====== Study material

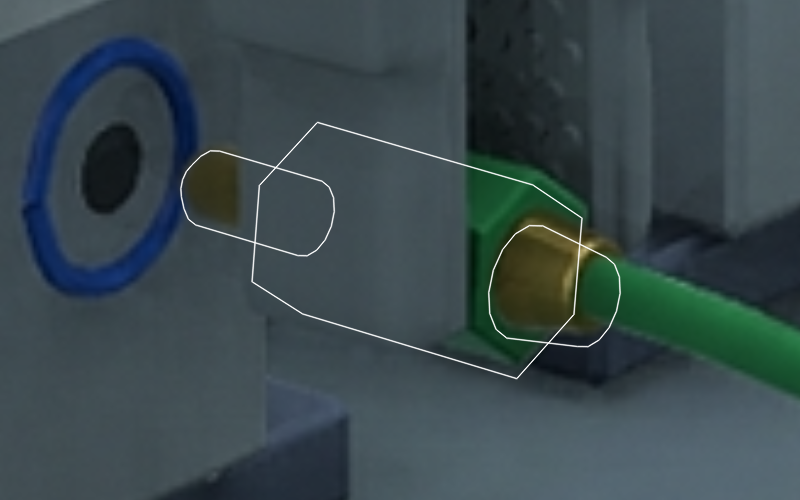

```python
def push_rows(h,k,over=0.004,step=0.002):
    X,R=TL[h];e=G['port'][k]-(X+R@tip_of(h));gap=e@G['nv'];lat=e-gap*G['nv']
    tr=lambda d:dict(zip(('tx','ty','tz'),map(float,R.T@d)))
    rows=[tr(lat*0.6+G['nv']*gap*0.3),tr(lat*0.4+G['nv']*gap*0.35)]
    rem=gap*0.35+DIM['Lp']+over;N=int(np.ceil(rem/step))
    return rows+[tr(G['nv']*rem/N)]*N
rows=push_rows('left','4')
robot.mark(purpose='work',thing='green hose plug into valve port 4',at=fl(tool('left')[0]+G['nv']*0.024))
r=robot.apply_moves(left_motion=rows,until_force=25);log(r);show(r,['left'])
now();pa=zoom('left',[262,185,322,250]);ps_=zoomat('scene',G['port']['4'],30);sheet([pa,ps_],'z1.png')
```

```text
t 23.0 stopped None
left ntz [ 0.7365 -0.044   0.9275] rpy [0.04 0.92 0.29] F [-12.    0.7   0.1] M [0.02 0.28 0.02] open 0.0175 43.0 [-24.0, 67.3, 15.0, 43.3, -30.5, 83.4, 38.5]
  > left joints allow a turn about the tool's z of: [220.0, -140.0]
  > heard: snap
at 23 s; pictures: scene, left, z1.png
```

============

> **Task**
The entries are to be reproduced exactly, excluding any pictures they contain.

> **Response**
```python
def push_rows(h,k,over=0.004,step=0.002):
    X,R=TL[h];e=G['port'][k]-(X+R@tip_of(h));gap=e@G['nv'];lat=e-gap*G['nv']
    tr=lambda d:dict(zip(('tx','ty','tz'),map(float,R.T@d)))
    rows=[tr(lat*0.6+G['nv']*gap*0.3),tr(lat*0.4+G['nv']*gap*0.35)]
    rem=gap*0.35+DIM['Lp']+over;N=int(np.ceil(rem/step))
    return rows+[tr(G['nv']*rem/N)]*N
rows=push_rows('left','4')
robot.mark(purpose='work',thing='green hose plug into valve port 4',at=fl(tool('left')[0]+G['nv']*0.024))
r=robot.apply_moves(left_motion=rows,until_force=25);log(r);show(r,['left'])
now();pa=zoom('left',[262,185,322,250]);ps_=zoomat('scene',G['port']['4'],30);sheet([pa,ps_],'z1.png')
```

```text
t 23.0 stopped None
left ntz [ 0.7365 -0.044   0.9275] rpy [0.04 0.92 0.29] F [-12.    0.7   0.1] M [0.02 0.28 0.02] open 0.0175 43.0 [-24.0, 67.3, 15.0, 43.3, -30.5, 83.4, 38.5]
  > left joints allow a turn about the tool's z of: [220.0, -140.0]
  > heard: snap
at 23 s; pictures: scene, left, z1.png
```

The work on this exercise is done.